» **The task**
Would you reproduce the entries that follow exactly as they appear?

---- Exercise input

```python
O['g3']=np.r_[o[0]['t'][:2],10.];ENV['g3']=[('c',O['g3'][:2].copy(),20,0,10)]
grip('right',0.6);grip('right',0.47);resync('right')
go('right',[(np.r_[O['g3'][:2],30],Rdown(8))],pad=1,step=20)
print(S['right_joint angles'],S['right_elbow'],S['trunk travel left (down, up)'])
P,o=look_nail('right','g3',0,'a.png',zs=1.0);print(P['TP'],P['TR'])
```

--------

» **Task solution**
```python
O['g3']=np.r_[o[0]['t'][:2],10.];ENV['g3']=[('c',O['g3'][:2].copy(),20,0,10)]
grip('right',0.6);grip('right',0.47);resync('right')
go('right',[(np.r_[O['g3'][:2],30],Rdown(8))],pad=1,step=20)
print(S['right_joint angles'],S['right_elbow'],S['trunk travel left (down, up)'])
P,o=look_nail('right','g3',0,'a.png',zs=1.0);print(P['TP'],P['TR'])
```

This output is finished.